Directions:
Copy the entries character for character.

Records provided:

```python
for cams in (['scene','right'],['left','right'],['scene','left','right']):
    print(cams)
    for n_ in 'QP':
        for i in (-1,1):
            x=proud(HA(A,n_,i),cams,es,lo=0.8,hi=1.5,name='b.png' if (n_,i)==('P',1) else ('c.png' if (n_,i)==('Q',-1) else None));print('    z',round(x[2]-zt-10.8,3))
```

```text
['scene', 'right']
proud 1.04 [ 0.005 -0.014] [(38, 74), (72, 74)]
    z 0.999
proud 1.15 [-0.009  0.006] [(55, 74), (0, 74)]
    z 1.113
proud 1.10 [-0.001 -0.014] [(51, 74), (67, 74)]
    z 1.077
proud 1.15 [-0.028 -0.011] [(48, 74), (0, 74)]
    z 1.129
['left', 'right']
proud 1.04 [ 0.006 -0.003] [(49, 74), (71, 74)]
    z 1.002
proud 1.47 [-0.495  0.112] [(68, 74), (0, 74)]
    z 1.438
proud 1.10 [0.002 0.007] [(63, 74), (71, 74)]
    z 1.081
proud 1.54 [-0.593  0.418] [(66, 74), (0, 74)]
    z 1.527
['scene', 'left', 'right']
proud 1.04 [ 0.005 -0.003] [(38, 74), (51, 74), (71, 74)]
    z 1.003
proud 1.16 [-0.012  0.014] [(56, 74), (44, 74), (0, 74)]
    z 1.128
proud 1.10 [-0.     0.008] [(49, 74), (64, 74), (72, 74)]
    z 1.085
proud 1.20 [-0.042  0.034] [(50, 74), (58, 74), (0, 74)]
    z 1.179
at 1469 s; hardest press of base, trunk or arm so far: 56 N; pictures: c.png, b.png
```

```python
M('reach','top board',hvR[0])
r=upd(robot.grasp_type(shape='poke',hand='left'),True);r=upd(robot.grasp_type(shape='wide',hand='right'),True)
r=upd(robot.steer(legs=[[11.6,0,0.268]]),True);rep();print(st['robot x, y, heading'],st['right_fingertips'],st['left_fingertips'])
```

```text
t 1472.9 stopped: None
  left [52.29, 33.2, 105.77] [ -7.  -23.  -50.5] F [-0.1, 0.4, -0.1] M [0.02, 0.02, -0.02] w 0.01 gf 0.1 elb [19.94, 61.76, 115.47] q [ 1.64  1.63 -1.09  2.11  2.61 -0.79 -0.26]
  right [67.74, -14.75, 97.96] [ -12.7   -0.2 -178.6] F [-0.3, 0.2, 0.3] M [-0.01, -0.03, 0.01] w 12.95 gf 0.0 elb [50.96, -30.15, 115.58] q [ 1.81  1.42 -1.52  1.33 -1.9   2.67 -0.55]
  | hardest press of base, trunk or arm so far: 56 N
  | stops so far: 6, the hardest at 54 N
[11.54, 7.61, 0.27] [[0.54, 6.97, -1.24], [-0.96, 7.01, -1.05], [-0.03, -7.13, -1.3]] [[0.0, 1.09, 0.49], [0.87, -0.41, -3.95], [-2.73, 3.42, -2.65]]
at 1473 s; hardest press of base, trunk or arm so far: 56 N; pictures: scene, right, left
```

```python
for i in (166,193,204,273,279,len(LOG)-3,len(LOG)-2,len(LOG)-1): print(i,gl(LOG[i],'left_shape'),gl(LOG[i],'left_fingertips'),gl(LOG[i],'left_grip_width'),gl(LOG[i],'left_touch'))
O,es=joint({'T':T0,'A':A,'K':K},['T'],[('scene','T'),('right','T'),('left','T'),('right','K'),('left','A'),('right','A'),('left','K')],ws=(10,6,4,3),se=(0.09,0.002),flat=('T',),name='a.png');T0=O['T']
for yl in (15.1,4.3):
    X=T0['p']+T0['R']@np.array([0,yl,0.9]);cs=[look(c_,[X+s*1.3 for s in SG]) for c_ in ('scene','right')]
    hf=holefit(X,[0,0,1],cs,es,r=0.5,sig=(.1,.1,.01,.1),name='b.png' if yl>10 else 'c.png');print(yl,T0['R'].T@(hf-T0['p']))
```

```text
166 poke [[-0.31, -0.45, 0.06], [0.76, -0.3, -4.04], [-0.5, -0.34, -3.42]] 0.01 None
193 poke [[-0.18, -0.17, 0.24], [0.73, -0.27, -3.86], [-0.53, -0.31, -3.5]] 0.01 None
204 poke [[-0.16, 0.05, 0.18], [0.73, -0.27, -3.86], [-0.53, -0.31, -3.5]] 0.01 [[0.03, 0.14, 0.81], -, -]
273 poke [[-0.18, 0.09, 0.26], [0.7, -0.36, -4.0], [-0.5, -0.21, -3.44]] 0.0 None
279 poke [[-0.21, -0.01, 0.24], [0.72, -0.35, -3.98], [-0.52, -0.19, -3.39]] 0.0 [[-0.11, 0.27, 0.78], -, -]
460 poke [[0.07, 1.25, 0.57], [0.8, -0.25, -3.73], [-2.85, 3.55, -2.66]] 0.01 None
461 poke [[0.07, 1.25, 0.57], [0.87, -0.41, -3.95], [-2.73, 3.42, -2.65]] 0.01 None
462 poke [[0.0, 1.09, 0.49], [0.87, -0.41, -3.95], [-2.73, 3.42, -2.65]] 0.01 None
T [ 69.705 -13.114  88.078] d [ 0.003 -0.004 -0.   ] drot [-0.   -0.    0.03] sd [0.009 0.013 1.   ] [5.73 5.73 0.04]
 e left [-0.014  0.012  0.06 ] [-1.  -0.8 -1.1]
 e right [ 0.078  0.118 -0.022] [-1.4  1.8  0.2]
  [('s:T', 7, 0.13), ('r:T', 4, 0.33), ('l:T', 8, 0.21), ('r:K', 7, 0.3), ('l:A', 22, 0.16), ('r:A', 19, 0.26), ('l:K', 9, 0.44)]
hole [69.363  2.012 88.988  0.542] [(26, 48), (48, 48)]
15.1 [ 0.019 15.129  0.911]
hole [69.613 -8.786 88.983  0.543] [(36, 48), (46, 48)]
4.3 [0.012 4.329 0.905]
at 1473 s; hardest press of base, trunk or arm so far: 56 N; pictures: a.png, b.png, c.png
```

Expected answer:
```python
for cams in (['scene','right'],['left','right'],['scene','left','right']):
    print(cams)
    for n_ in 'QP':
        for i in (-1,1):
            x=proud(HA(A,n_,i),cams,es,lo=0.8,hi=1.5,name='b.png' if (n_,i)==('P',1) else ('c.png' if (n_,i)==('Q',-1) else None));print('    z',round(x[2]-zt-10.8,3))
```

```text
['scene', 'right']
proud 1.04 [ 0.005 -0.014] [(38, 74), (72, 74)]
    z 0.999
proud 1.15 [-0.009  0.006] [(55, 74), (0, 74)]
    z 1.113
proud 1.10 [-0.001 -0.014] [(51, 74), (67, 74)]
    z 1.077
proud 1.15 [-0.028 -0.011] [(48, 74), (0, 74)]
    z 1.129
['left', 'right']
proud 1.04 [ 0.006 -0.003] [(49, 74), (71, 74)]
    z 1.002
proud 1.47 [-0.495  0.112] [(68, 74), (0, 74)]
    z 1.438
proud 1.10 [0.002 0.007] [(63, 74), (71, 74)]
    z 1.081
proud 1.54 [-0.593  0.418] [(66, 74), (0, 74)]
    z 1.527
['scene', 'left', 'right']
proud 1.04 [ 0.005 -0.003] [(38, 74), (51, 74), (71, 74)]
    z 1.003
proud 1.16 [-0.012  0.014] [(56, 74), (44, 74), (0, 74)]
    z 1.128
proud 1.10 [-0.     0.008] [(49, 74), (64, 74), (72, 74)]
    z 1.085
proud 1.20 [-0.042  0.034] [(50, 74), (58, 74), (0, 74)]
    z 1.179
at 1469 s; hardest press of base, trunk or arm so far: 56 N; pictures: c.png, b.png
```

```python
M('reach','top board',hvR[0])
r=upd(robot.grasp_type(shape='poke',hand='left'),True);r=upd(robot.grasp_type(shape='wide',hand='right'),True)
r=upd(robot.steer(legs=[[11.6,0,0.268]]),True);rep();print(st['robot x, y, heading'],st['right_fingertips'],st['left_fingertips'])
```

```text
t 1472.9 stopped: None
  left [52.29, 33.2, 105.77] [ -7.  -23.  -50.5] F [-0.1, 0.4, -0.1] M [0.02, 0.02, -0.02] w 0.01 gf 0.1 elb [19.94, 61.76, 115.47] q [ 1.64  1.63 -1.09  2.11  2.61 -0.79 -0.26]
  right [67.74, -14.75, 97.96] [ -12.7   -0.2 -178.6] F [-0.3, 0.2, 0.3] M [-0.01, -0.03, 0.01] w 12.95 gf 0.0 elb [50.96, -30.15, 115.58] q [ 1.81  1.42 -1.52  1.33 -1.9   2.67 -0.55]
  | hardest press of base, trunk or arm so far: 56 N
  | stops so far: 6, the hardest at 54 N
[11.54, 7.61, 0.27] [[0.54, 6.97, -1.24], [-0.96, 7.01, -1.05], [-0.03, -7.13, -1.3]] [[0.0, 1.09, 0.49], [0.87, -0.41, -3.95], [-2.73, 3.42, -2.65]]
at 1473 s; hardest press of base, trunk or arm so far: 56 N; pictures: scene, right, left
```

```python
for i in (166,193,204,273,279,len(LOG)-3,len(LOG)-2,len(LOG)-1): print(i,gl(LOG[i],'left_shape'),gl(LOG[i],'left_fingertips'),gl(LOG[i],'left_grip_width'),gl(LOG[i],'left_touch'))
O,es=joint({'T':T0,'A':A,'K':K},['T'],[('scene','T'),('right','T'),('left','T'),('right','K'),('left','A'),('right','A'),('left','K')],ws=(10,6,4,3),se=(0.09,0.002),flat=('T',),name='a.png');T0=O['T']
for yl in (15.1,4.3):
    X=T0['p']+T0['R']@np.array([0,yl,0.9]);cs=[look(c_,[X+s*1.3 for s in SG]) for c_ in ('scene','right')]
    hf=holefit(X,[0,0,1],cs,es,r=0.5,sig=(.1,.1,.01,.1),name='b.png' if yl>10 else 'c.png');print(yl,T0['R'].T@(hf-T0['p']))
```

```text
166 poke [[-0.31, -0.45, 0.06], [0.76, -0.3, -4.04], [-0.5, -0.34, -3.42]] 0.01 None
193 poke [[-0.18, -0.17, 0.24], [0.73, -0.27, -3.86], [-0.53, -0.31, -3.5]] 0.01 None
204 poke [[-0.16, 0.05, 0.18], [0.73, -0.27, -3.86], [-0.53, -0.31, -3.5]] 0.01 [[0.03, 0.14, 0.81], -, -]
273 poke [[-0.18, 0.09, 0.26], [0.7, -0.36, -4.0], [-0.5, -0.21, -3.44]] 0.0 None
279 poke [[-0.21, -0.01, 0.24], [0.72, -0.35, -3.98], [-0.52, -0.19, -3.39]] 0.0 [[-0.11, 0.27, 0.78], -, -]
460 poke [[0.07, 1.25, 0.57], [0.8, -0.25, -3.73], [-2.85, 3.55, -2.66]] 0.01 None
461 poke [[0.07, 1.25, 0.57], [0.87, -0.41, -3.95], [-2.73, 3.42, -2.65]] 0.01 None
462 poke [[0.0, 1.09, 0.49], [0.87, -0.41, -3.95], [-2.73, 3.42, -2.65]] 0.01 None
T [ 69.705 -13.114  88.078] d [ 0.003 -0.004 -0.   ] drot [-0.   -0.    0.03] sd [0.009 0.013 1.   ] [5.73 5.73 0.04]
 e left [-0.014  0.012  0.06 ] [-1.  -0.8 -1.1]
 e right [ 0.078  0.118 -0.022] [-1.4  1.8  0.2]
  [('s:T', 7, 0.13), ('r:T', 4, 0.33), ('l:T', 8, 0.21), ('r:K', 7, 0.3), ('l:A', 22, 0.16), ('r:A', 19, 0.26), ('l:K', 9, 0.44)]
hole [69.363  2.012 88.988  0.542] [(26, 48), (48, 48)]
15.1 [ 0.019 15.129  0.911]
hole [69.613 -8.786 88.983  0.543] [(36, 48), (46, 48)]
4.3 [0.012 4.329 0.905]
at 1473 s; hardest press of base, trunk or arm so far: 56 N; pictures: a.png, b.png, c.png
```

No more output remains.